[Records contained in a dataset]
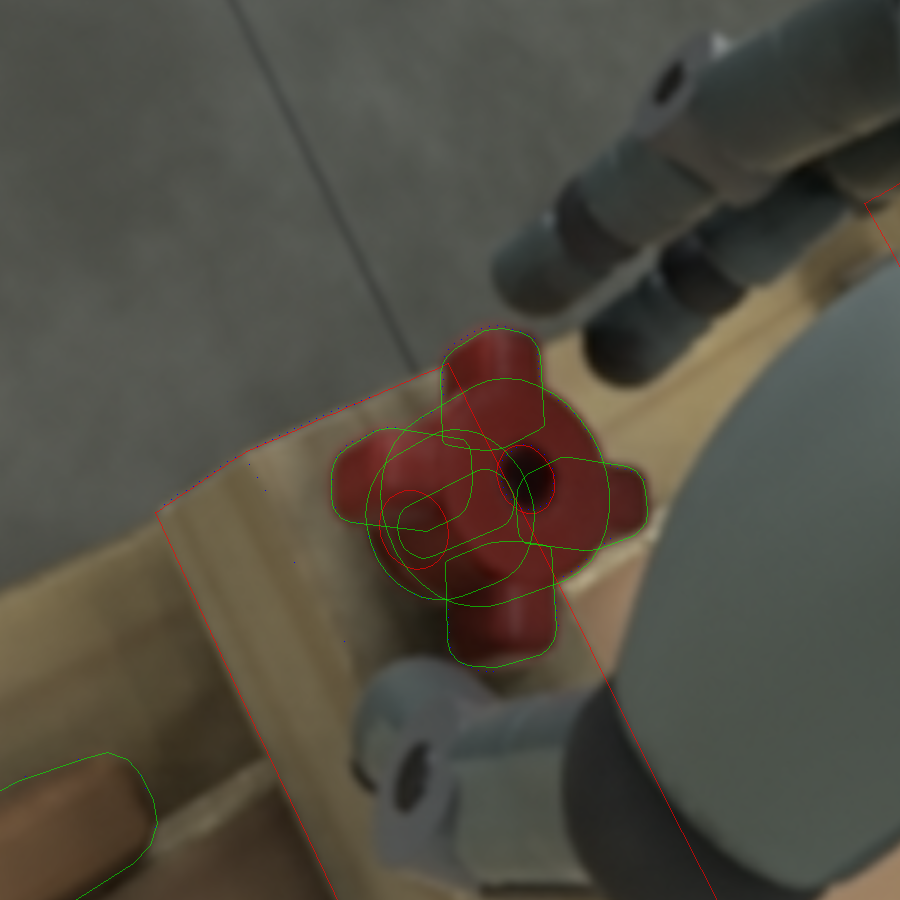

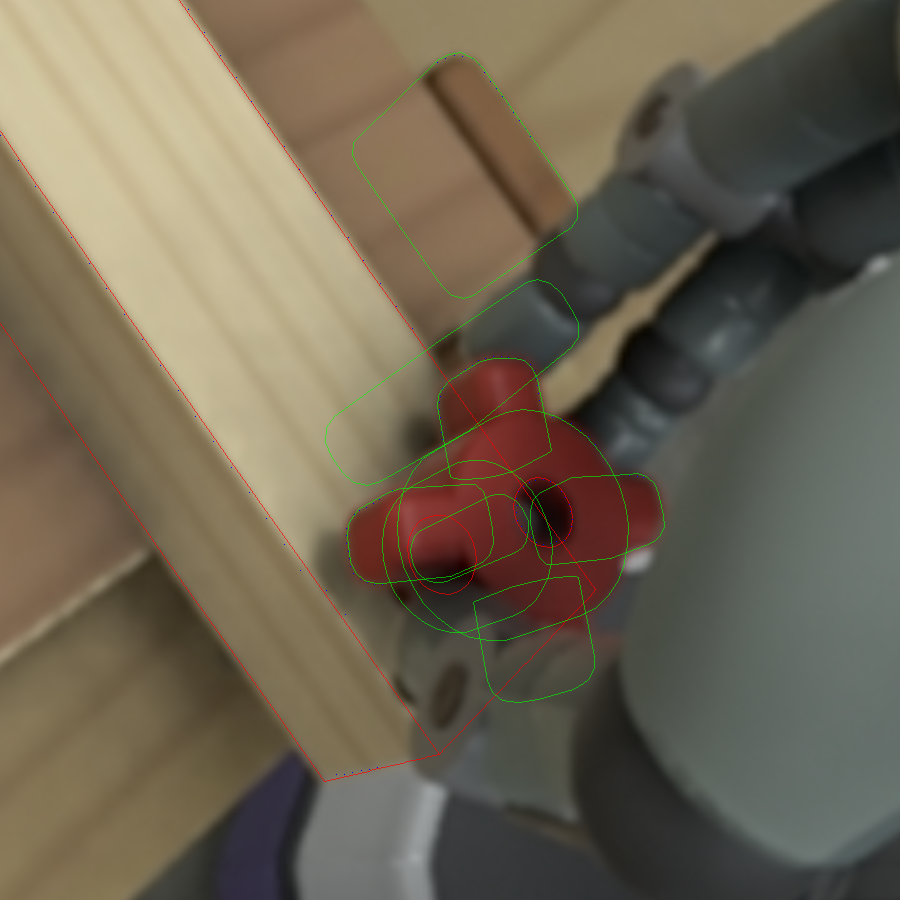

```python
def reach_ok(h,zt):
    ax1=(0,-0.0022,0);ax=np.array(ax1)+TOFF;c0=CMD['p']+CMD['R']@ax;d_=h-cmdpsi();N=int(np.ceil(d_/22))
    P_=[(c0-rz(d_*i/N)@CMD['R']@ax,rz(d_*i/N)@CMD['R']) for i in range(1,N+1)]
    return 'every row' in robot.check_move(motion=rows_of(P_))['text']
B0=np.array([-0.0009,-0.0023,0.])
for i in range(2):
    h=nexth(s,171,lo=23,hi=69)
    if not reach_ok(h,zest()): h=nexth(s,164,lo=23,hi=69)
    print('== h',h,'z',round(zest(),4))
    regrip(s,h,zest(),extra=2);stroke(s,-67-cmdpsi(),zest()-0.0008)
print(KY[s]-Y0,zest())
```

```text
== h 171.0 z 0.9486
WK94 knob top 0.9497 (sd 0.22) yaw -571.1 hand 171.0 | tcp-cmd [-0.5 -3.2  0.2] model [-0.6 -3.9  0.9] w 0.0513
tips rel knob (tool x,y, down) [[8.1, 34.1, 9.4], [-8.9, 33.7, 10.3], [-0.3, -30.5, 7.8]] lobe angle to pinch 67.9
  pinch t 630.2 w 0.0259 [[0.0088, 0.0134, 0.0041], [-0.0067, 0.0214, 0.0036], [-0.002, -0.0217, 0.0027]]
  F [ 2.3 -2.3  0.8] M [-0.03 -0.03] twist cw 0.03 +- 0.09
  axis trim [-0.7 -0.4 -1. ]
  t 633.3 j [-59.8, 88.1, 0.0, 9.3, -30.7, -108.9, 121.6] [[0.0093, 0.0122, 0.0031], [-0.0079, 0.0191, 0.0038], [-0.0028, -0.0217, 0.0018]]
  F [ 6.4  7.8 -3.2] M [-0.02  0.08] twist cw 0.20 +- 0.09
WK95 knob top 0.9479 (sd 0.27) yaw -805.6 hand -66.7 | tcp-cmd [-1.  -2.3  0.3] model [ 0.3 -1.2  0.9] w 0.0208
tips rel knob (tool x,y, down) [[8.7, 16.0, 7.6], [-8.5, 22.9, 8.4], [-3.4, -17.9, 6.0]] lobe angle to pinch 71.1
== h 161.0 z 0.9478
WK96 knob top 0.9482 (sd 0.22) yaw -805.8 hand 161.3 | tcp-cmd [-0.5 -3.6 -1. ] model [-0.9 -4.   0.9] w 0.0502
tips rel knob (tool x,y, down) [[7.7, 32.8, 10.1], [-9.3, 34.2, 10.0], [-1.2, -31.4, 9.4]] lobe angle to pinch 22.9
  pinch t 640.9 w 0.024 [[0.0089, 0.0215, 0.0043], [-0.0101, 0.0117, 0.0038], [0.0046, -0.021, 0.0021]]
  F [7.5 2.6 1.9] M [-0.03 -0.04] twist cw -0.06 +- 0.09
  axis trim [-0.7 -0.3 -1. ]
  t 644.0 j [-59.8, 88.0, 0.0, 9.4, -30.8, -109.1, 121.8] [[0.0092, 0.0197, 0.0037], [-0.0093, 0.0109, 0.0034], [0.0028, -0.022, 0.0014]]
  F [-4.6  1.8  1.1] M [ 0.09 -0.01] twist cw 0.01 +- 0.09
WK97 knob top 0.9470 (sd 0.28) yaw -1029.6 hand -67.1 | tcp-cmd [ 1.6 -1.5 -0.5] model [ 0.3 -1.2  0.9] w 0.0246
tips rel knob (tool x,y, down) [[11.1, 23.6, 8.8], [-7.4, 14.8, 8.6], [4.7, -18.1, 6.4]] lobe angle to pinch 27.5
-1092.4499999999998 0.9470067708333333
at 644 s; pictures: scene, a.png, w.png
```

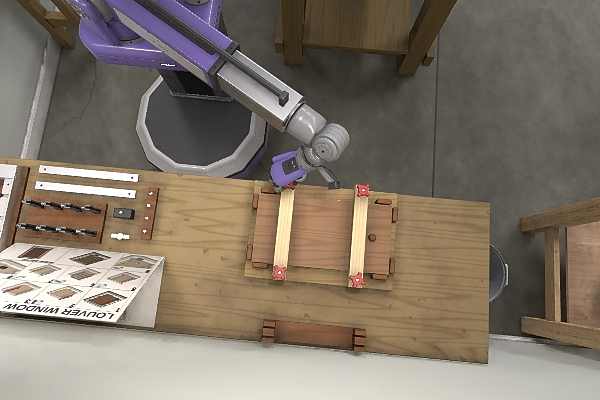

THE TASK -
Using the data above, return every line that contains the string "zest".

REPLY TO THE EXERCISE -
    if not reach_ok(h,zest()): h=nexth(s,164,lo=23,hi=69)
    print('== h',h,'z',round(zest(),4))
    regrip(s,h,zest(),extra=2);stroke(s,-67-cmdpsi(),zest()-0.0008)
print(KY[s]-Y0,zest())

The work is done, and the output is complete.